This is a true story. Back in my market research days, 20-some years ago now, I watched one of my friends and colleagues (call him Fred) present a market forecast to a committee of IBM executives. They objected to his numbers, which seemed way off of what they expected, which was also what they’d received from competing market research companies.
The pause that followed seemed to me to take forever. I watched with excruciating pain as the IBM executives in the room exchanged glances. I was sure they thought we were idiots; and expensive idiots too.
It was probably only a second, maybe two. Fred, thank goodness, was a seasoned veteran of this kind of moment, an alumnus of Stanford Research Institute with a lot of degrees and a lot of experience. He responded immediately. “Oh, that’s because we define the market differently,” he said, quickly and confidently. Then he started asking questions. “How do you define PCs? Does the processor make a difference?” Our clients seemed bewildered first, then apologetic. Fred resumed his presentation. We were home free.

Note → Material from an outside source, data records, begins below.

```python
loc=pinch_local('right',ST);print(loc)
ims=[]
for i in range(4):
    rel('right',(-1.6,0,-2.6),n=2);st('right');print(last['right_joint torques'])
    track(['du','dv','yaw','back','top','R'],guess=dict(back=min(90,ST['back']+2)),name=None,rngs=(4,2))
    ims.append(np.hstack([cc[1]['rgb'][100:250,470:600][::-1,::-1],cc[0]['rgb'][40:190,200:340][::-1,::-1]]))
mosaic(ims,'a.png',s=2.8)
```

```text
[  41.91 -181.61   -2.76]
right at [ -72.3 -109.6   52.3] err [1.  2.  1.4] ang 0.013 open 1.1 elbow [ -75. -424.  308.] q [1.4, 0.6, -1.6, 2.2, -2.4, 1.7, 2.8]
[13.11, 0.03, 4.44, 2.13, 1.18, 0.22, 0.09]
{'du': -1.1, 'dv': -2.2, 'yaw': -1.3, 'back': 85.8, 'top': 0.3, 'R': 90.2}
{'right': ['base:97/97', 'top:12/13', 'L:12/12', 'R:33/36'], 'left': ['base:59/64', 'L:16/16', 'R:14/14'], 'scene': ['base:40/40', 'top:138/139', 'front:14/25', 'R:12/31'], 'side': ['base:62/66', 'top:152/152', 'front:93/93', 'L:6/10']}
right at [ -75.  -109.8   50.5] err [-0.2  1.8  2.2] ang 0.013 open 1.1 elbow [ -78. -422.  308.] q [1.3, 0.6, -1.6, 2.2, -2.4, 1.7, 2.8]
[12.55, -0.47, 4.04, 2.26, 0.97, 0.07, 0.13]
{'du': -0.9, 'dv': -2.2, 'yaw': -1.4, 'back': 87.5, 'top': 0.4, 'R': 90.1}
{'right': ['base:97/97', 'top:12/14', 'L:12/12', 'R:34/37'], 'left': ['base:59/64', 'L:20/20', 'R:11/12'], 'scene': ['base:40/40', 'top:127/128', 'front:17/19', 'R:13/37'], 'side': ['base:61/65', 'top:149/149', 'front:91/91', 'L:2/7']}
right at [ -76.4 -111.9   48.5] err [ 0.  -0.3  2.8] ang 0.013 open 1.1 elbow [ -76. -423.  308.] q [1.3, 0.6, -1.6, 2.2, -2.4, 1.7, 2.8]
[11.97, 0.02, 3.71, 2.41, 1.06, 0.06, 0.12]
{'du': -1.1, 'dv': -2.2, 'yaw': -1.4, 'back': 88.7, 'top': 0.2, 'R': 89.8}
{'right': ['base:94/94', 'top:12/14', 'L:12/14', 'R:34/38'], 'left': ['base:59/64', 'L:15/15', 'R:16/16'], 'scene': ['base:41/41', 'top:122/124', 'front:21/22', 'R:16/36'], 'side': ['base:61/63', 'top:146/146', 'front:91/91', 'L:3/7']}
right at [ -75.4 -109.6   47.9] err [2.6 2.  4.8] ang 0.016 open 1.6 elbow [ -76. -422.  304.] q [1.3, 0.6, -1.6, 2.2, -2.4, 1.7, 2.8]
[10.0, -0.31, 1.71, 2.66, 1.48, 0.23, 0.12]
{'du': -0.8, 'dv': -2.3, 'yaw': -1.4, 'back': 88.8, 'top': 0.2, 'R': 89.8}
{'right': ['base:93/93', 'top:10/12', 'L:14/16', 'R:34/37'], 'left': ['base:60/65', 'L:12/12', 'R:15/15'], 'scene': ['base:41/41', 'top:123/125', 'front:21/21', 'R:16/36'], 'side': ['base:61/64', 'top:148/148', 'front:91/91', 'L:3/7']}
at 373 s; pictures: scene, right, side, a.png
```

What I knew, but kept to myself, was that Fred had changed definitions as quickly as a carnival con man changes peas underneath walnut shells. There’s sleight of the hand and sleight of the definitions. Definitions are a market research consultant’s best friend.
Which brings me to the subject of metrics. By that I mean numbers, measurement, a scorecard. People want to see how they’re doing and we’re used to scores in numbers. I’ve posted on this blog before about the importance of metrics, which drive accountability into planning and management. Metrics are to management what mortar is to a brick wall. How can you have accountability if you can’t measure performance?
In three ways to make your employees miserable I quoted author Patrick Lencioni saying that employees need, deserve, and want metrics. Earlier I had posted the magic of metrics, about how much I like metrics in my own work life.
My story here is about another side of metrics, the pliability of metrics. There’s an old quote, attributed to Mark Twain, Alfred Marshall, or Benjamin Disraeli: “There are three types of lies: lies, damn lies, and statistics.”
Sometimes we manufacture truth to fit our purposes. It’s not necessarily bad. When our Palo Alto Software soccer team went 8-1 in the city league last year we called a local trophy shop and ordered our own trophy, which most of the players assumed was given by the league for finishing in first place (and if this is you reading this, sorry, we thought you deserved it). This gets particularly interesting when we do this with the metrics that are built into our management.
That comes to mind today for the juxtaposition of a story in the New York Times and a post by Seth Godin. In How Many Site Hits? Depends Who’s Counting, Louise Story reports on widely varying ranges of traffic statistics on different websites, depending on the source.
…big media companies — including Time Warner, The Financial Times and The New York Times — are equally frustrated that their counts of Web visitors keep coming in vastly higher than those of the tracking companies. There are many reasons for the differences (such as how people who use the Web at home and at the office are counted), but the upshot is the same: the growth of online advertising is being stunted, industry executives say, because nobody can get the basic visitor counts straight.
I do remember that in the old days of the dot-com boom we could manipulate definitions to change Web traffic numbers. For example, there were visits, visitors, unique visitors, unique visits, page views, hits, lots of different but related numbers. Of course the true measure was sales, but even with sales, did we count returns? Did the month end at midnight of the last day of the month, when orders were made, or when the orders were tallied and posted? There’s always some wiggle room.
In his post “The New York Times Bestseller List”, Seth Godin points out that the New York Times is manipulating the list to serve various purposes. But, he adds,
The best part… it doesn’t matter. Cumulative advantage is so powerful that even though the accurate reports of book sales often completely contradict the Times list, authors and others still obsess over it. We’re always looking for clues, especially in crowded markets.
The easy answer to this puzzle is consistency. Measure performance by one consistently applied measure, without making it matter much which measure you use, but stick to the same measure so you can see change over time. In the real world, however, even those consistent measures over time are subject to change.
Fred, the market researcher in my opening story, was in his early fifties when I was working at Creative Strategies, myself in my early thirties, and he taught me a thing or two. One of them was his use of the term SWAG as a data source. SWAG stands for “scientific wild-ass guess.”